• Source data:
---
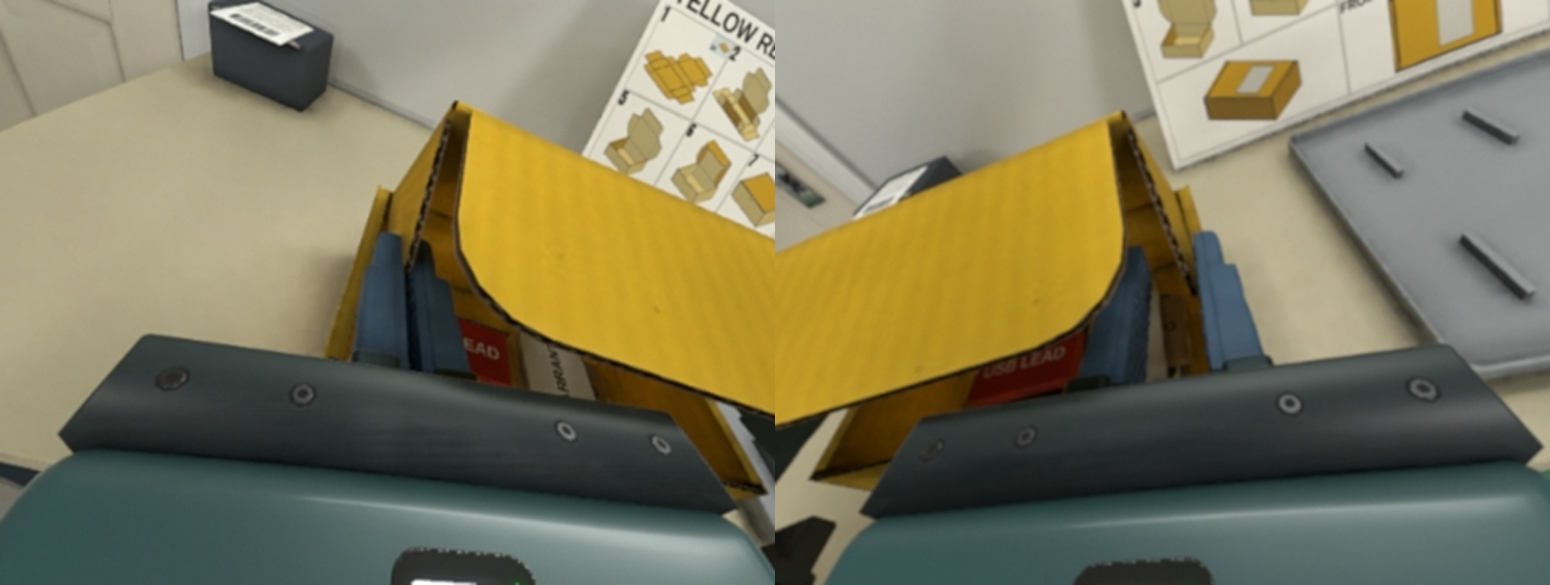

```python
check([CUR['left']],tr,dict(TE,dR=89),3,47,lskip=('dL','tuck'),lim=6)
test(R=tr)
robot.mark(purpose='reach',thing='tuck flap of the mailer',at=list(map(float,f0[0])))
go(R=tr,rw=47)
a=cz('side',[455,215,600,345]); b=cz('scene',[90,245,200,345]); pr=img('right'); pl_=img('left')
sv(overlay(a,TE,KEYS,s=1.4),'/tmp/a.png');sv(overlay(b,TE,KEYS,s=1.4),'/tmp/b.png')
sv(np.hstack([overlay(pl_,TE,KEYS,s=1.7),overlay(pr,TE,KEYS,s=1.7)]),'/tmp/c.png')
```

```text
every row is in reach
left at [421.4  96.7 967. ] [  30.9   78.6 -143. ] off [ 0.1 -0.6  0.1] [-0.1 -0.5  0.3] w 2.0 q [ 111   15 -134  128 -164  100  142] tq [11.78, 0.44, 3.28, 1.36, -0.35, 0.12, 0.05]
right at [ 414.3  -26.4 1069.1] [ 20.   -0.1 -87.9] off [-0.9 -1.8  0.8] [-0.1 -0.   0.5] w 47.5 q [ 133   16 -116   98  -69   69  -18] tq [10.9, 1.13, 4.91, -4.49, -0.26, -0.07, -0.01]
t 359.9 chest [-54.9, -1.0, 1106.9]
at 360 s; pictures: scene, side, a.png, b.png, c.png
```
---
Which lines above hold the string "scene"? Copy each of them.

a=cz('side',[455,215,600,345]); b=cz('scene',[90,245,200,345]); pr=img('right'); pl_=img('left')
at 360 s; pictures: scene, side, a.png, b.png, c.png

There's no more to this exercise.